“ ‘Oh, Lord of my salvation, when I cry out in the darkness before you, let my prayers reach you.’ ” I struggled, unable to remember, paraphrasing, “ ‘I am near to the brink of Sheol. Bend your ear to my pain.’ ”

I went on singing, breaking into words when phrases came back to me, humming if no words came. My eyes moved over the shadowy room before me, and I realized that I was not alone.

There standing before the repository, and not very far away from me, was a small elderly man.

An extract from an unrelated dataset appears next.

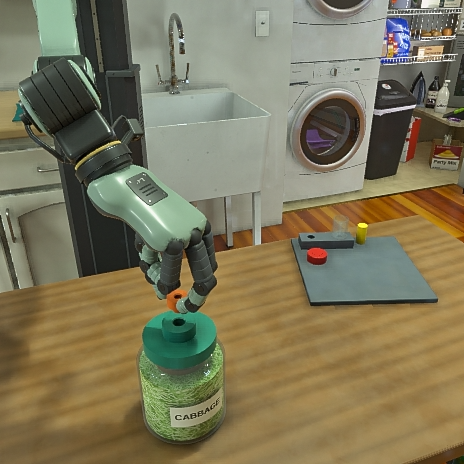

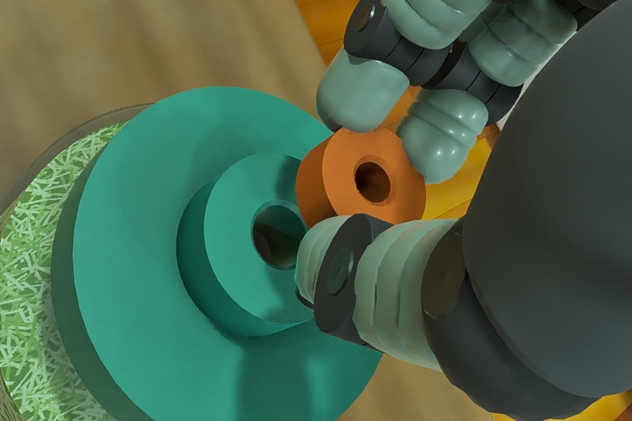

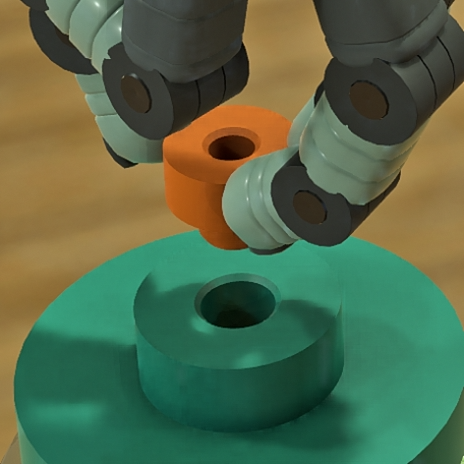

We looked at one another, and his face revealed a great astonishment, and it wasn’t difficult to figure why. He was amazed that I could see him, just as I was myself.

I had stopped playing. I merely looked at him, determined to show no fear, and indeed I felt no fear. I felt only a growing excitement and a wonder, and a desperation to know what to do.

“You are no dybbuk,” I whispered under my breath. He didn’t appear to hear the words. He was looking me over in detail. And I did the same now with him, memorizing all that I saw with the old training of an assassin, determined to miss nothing of what was being presented to me here.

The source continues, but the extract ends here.